Hisashi Owada, President of the ICJ, told the General Assembly that the Court’s docket of pending cases has been consistently growing in recent years, now standing at 16 cases, involving approximately 30 different States from all regions of the world.

“The increased recourse by States to the International Court of Justice for the judicial settlement of their disputes testifies to the growing consciousness among political leaders of these States of the importance of the rule of law in the international community,” he said as he presented the Court’s annual report, covering the period from 1 August 2009 to 31 July 2010.

Established in 1945 under the UN Charter, the ICJ – sometimes referred to as the World Court – settles legal disputes between States and gives advisory opinions on legal questions that have been referred to it by authorized UN organs or specialized agencies.

Among the cases submitted to the Court this year is the border dispute between the West African countries of Burkina Faso and Niger, as well as a suit filed by Australia against Japan for allegedly breaching international law regarding whaling.
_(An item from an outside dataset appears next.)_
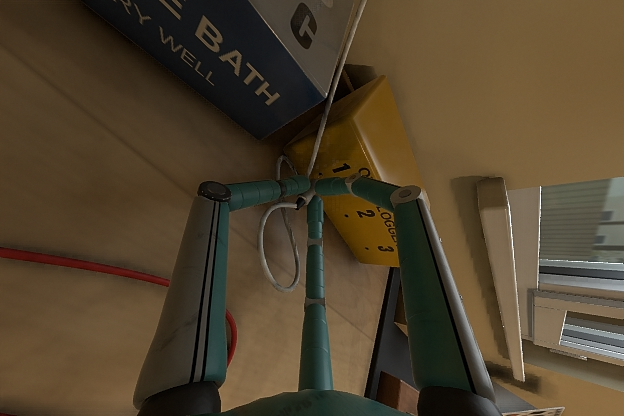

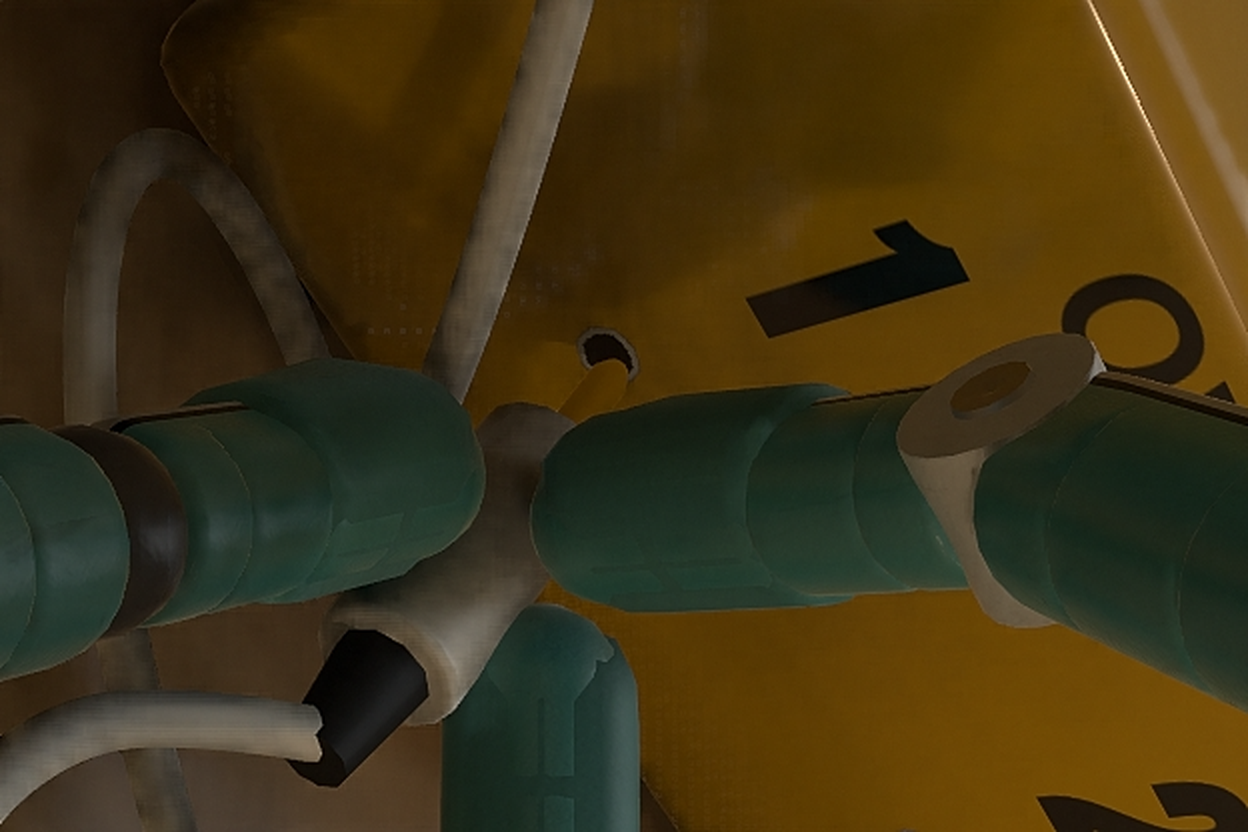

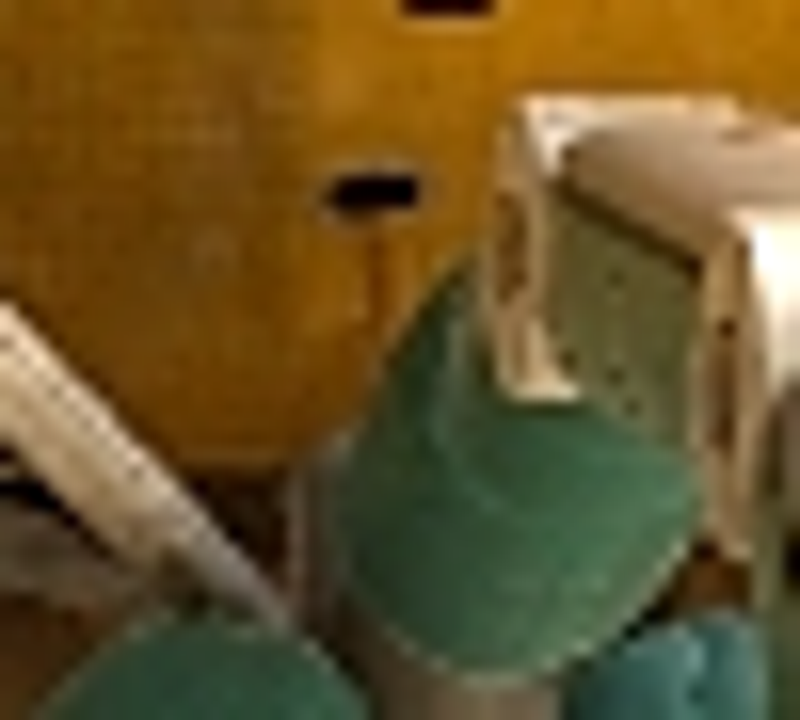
In addition to the judgements rendered over the past year, the Court issued an advisory opinion in July, in response to a request by the General Assembly, stating that Kosovo’s unilateral declaration of independence from Serbia in February 2008 did not violate international law.

Judge Owada noted that the rule of law now permeates every aspect of the UN’s activities, from the maintenance of peace and security to the protection of human rights, from the fight against poverty to the protection of the global environment.

“While every part of the Organization has a role to play in the promotion of the rule of law, the Court, as the principal judicial organ of the United Nations, is expected to play a central role in this area,” he stated.

“By working to strengthen the rule of law, the Organization can strengthen its moral fibres that are so essential to uniting an increasingly interconnected world,” he added.

Judges serving on the ICJ, which is based in The Hague, are chosen on the basis of their qualifications, not on the basis of nationality, and care is taken to ensure that the principal legal systems of the world are represented. No two judges can be from the same country. They cannot engage in any other occupation during their term of office.

The Court is currently comprises President Owada (Japan); Vice-President Peter Tomka (Slovakia); and Judges Abdul G. Koroma (Sierra Leone), Awn Shawkat Al-Khasawneh (Jordan), Joan E. Donoghue (United States) and Bruno Simma (Germany).

Judges Ronny Abraham (France), Kenneth Keith (New Zealand), Bernardo Sepúlveda-Amor (Mexico), Mohamed Bennouna (Morocco), Leonid Skotnikov (Russia), Antônio Augusto Cançado Trindade (Brazil), Abdulqawi Ahmed Yusuf (Somalia), Christopher Greenwood (United Kingdom) and Xue Hanqin (China) complete the 15-member body.